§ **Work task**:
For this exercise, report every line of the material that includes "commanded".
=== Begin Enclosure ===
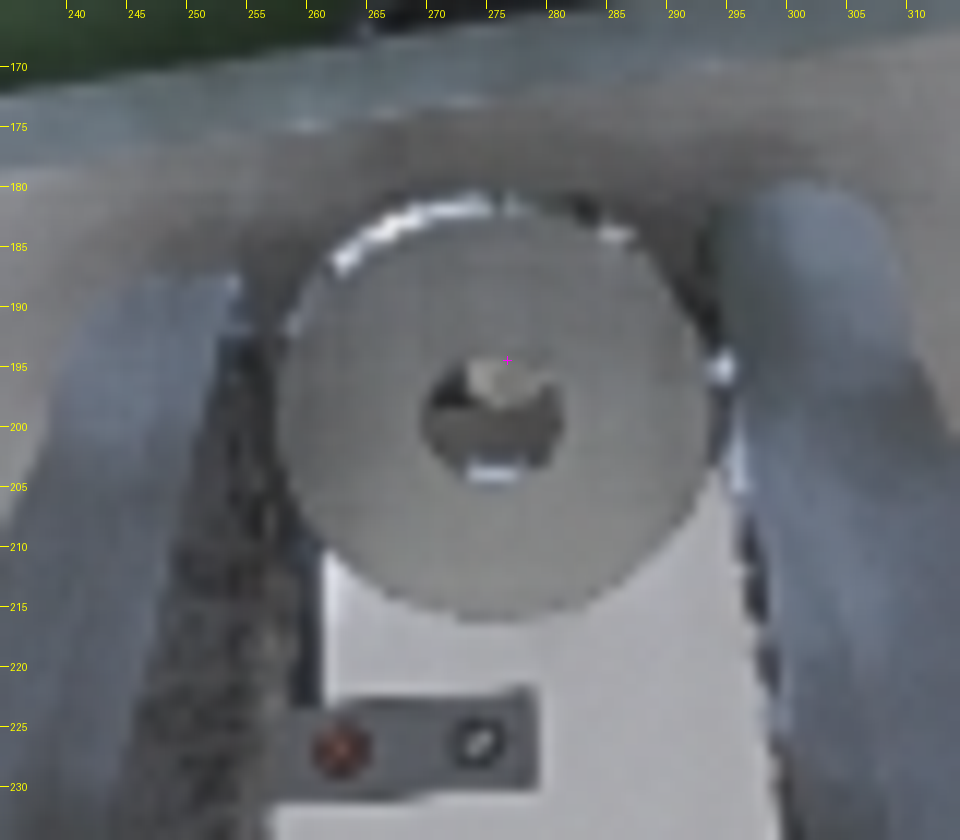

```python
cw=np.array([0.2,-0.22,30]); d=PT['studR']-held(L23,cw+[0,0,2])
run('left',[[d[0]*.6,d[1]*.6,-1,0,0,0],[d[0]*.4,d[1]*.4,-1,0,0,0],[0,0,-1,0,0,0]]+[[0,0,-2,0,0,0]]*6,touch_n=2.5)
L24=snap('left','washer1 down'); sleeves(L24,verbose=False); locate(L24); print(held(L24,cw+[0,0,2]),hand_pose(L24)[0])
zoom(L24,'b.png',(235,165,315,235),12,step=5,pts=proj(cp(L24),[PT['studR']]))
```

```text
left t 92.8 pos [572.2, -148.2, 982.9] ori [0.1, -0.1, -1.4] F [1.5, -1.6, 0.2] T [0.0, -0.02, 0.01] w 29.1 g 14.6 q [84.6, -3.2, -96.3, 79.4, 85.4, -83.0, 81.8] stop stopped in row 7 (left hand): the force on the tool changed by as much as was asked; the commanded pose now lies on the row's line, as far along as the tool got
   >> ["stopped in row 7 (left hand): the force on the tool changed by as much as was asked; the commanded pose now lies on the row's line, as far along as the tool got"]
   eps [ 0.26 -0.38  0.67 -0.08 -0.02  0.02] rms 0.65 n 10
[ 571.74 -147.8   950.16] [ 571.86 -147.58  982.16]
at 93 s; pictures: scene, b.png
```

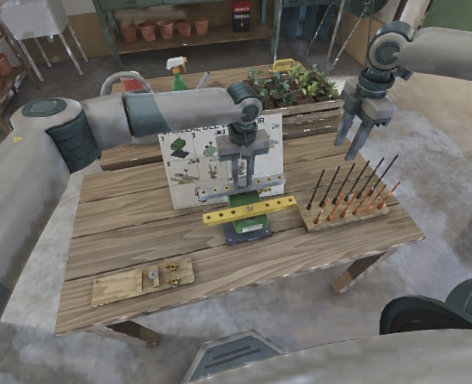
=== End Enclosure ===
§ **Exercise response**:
left t 92.8 pos [572.2, -148.2, 982.9] ori [0.1, -0.1, -1.4] F [1.5, -1.6, 0.2] T [0.0, -0.02, 0.01] w 29.1 g 14.6 q [84.6, -3.2, -96.3, 79.4, 85.4, -83.0, 81.8] stop stopped in row 7 (left hand): the force on the tool changed by as much as was asked; the commanded pose now lies on the row's line, as far along as the tool got
   >> ["stopped in row 7 (left hand): the force on the tool changed by as much as was asked; the commanded pose now lies on the row's line, as far along as the tool got"]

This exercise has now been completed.